プライベート・ライアン』以来、凡作駄作を連発していた(と俺は思っている)スピルバーグだが、これを観て安心した。彼はまだ映画の力を信じている。
JKF

着地点を見出せない題材を熟練した技巧的演出をもって誤魔化して、深刻ぶった娯楽作に味付けしただけの作品だ、結局家族ドラマに帰結させやがって、などと一部で言われている。だが俺から言わせれば、じゃあそれ以外にどうアプローチするのが正しいんだって気がする。

映像作家として自身が作品にこめた想いを大衆に広く訴えかけるためには多くの人に観てもらわねばならないため、映画としてある一定の娯楽水準を保たねばならない。イスラエル×パレスチナ紛争がまだ解決していないのだからストーリーに蹴りをつけることは不可能だ。例え紛争が解決したとしても、スピルバーグが生きている間に「歴史上の出来事」としてこの話を映画化することは到底無理である。
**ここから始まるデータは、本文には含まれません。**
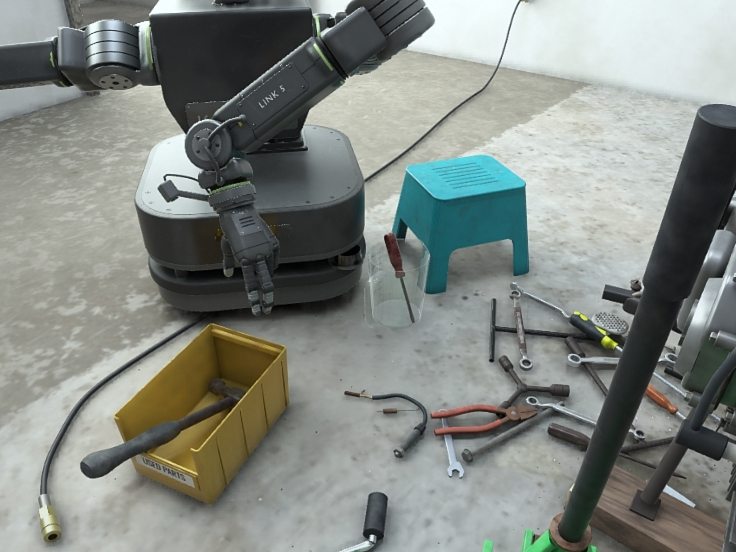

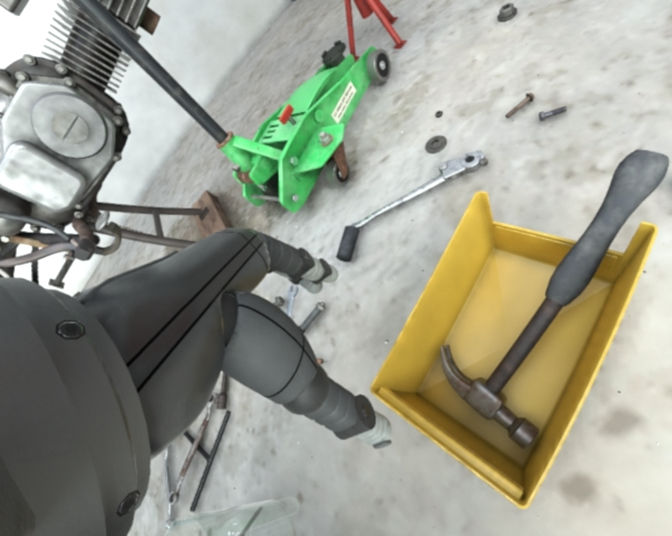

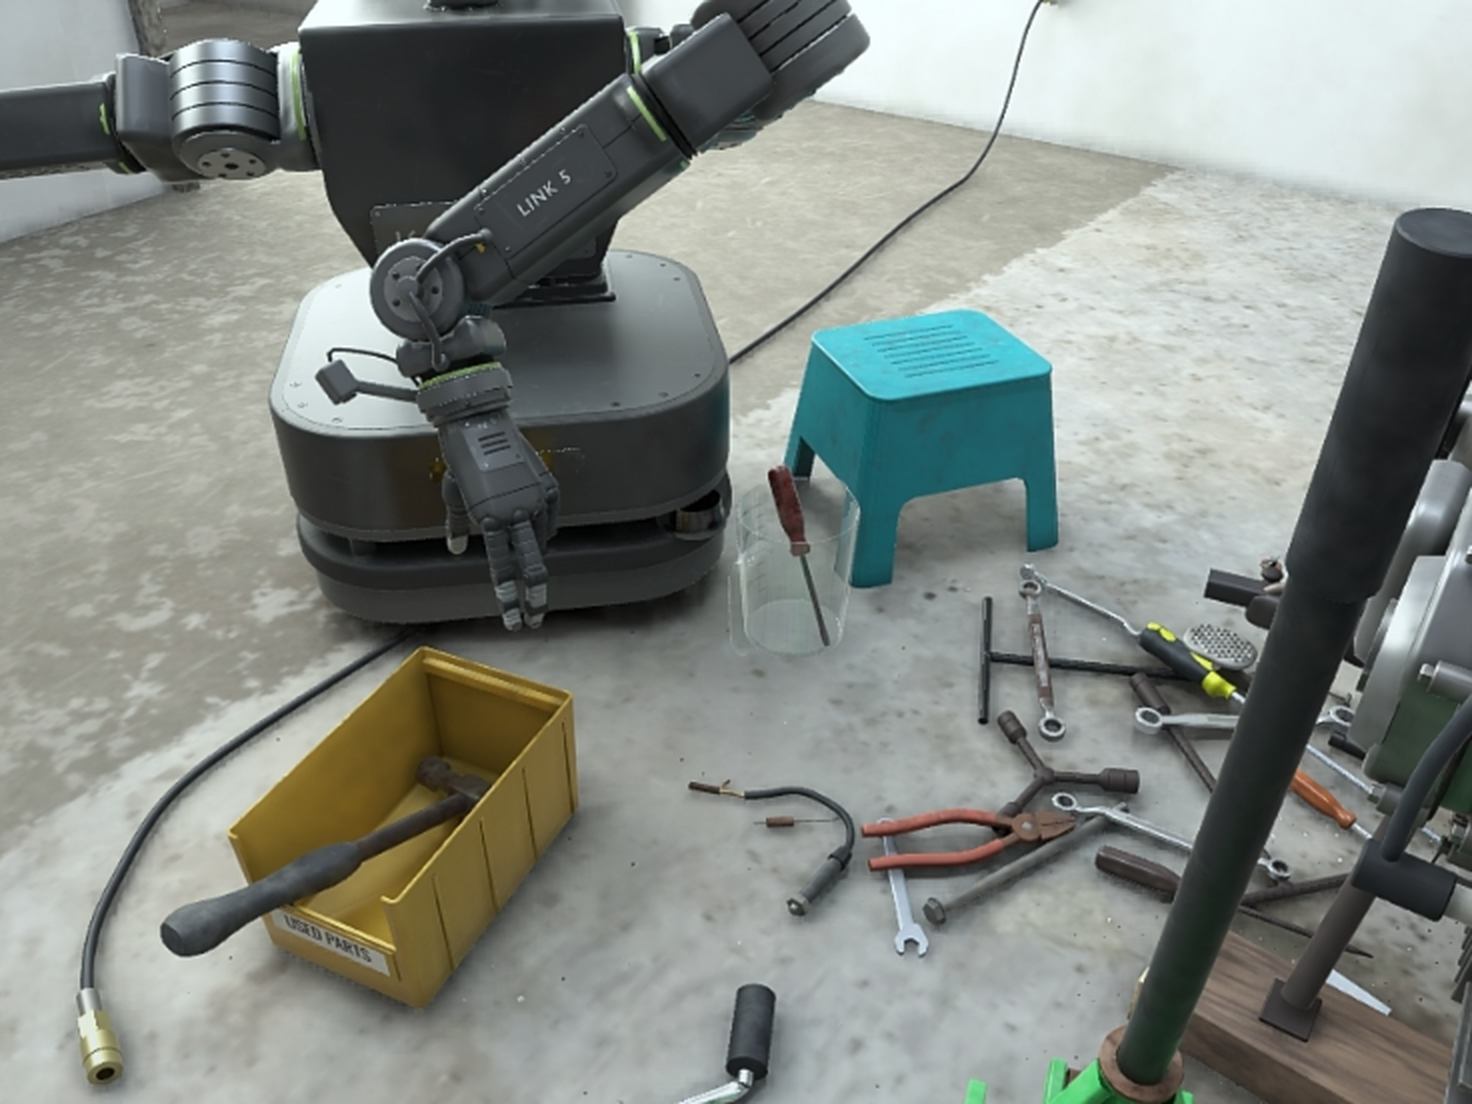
そんな中で被害を受けた祖国のため報復としてテロリスト暗殺を試みた、単なる家族の長であるグループの人間もまた相手国にしてみればテロリストとなってしまう、という復讐の連鎖の物語を現代に重ね合わせる狙いを持ってあの水準で描いたんだから俺は十分に立派だと思う。

アヴナーが作戦に疑問を持つということは、イスラエル国家の否定にもつながる。その意思をユダヤ系アメリカ人のスピルバーグは『ミュンヘン』という一本の映画を媒体として表明した。『シンドラーのリスト』『プライベート・ライアン』において大殺戮を描くことによって戦争に対するメッセージを投げかけたスピルバーグ。本作はそんな観客へ訴えかけるメッセージをより身近なものとして捉えてもらうために、家族の存在を描いたのではないかと思う。ここにスピルバーグが今の時代だからこそ観客に訴えたい想いを感じた。前述の二作のような映像のインパクトで迫る重たさはない。だが、どこか異世界、別空間として見てしまう二作より、やはり今現在の問題として考える事柄がこの『ミュンヘン』には多かった。

一人ひとりに国家間のエンドレスの対立を身近なものとして、自分自身の立場で考えてもらうことによって、この世界が変わってくれるなら・・・

彼はまだ、映画にそういう力があることを信じているのではないかと思う。ここ数年、何がしたくて作品を撮っているのか観ていて全く伝わってこないので、スピルバーグ作品に不満を抱いていたが、この作品を観て、また何年かしたらまた凄いスピルバーグ作品と出会えそうな気がした。